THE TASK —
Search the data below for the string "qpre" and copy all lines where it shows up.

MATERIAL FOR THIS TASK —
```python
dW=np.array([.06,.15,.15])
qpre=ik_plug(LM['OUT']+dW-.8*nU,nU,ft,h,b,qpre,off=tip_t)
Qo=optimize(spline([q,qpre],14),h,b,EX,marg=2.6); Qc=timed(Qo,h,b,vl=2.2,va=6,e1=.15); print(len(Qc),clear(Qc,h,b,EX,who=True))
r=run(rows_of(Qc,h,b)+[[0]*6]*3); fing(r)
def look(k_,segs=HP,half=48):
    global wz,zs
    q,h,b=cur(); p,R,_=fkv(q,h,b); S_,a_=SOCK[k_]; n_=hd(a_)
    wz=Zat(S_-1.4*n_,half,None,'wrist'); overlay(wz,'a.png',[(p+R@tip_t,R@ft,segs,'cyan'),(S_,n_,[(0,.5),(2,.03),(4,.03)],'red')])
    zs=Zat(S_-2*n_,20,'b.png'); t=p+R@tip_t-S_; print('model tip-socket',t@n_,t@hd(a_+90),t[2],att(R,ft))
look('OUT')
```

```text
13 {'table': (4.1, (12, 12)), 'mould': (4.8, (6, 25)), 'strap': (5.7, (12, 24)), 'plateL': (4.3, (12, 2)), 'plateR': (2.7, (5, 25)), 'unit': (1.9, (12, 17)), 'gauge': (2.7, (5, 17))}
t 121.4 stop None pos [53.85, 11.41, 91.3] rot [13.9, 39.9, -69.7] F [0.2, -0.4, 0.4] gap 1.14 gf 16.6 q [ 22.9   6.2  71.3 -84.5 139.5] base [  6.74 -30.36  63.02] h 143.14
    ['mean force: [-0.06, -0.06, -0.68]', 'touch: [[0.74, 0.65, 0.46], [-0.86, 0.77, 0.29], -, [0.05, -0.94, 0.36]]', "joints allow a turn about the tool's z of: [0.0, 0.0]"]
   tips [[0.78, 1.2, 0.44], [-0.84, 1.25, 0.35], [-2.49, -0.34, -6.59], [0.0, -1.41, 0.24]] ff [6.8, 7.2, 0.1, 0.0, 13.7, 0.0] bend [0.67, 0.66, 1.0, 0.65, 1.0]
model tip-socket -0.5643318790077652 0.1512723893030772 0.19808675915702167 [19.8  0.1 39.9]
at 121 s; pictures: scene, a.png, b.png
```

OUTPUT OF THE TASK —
qpre=ik_plug(LM['OUT']+dW-.8*nU,nU,ft,h,b,qpre,off=tip_t)
Qo=optimize(spline([q,qpre],14),h,b,EX,marg=2.6); Qc=timed(Qo,h,b,vl=2.2,va=6,e1=.15); print(len(Qc),clear(Qc,h,b,EX,who=True))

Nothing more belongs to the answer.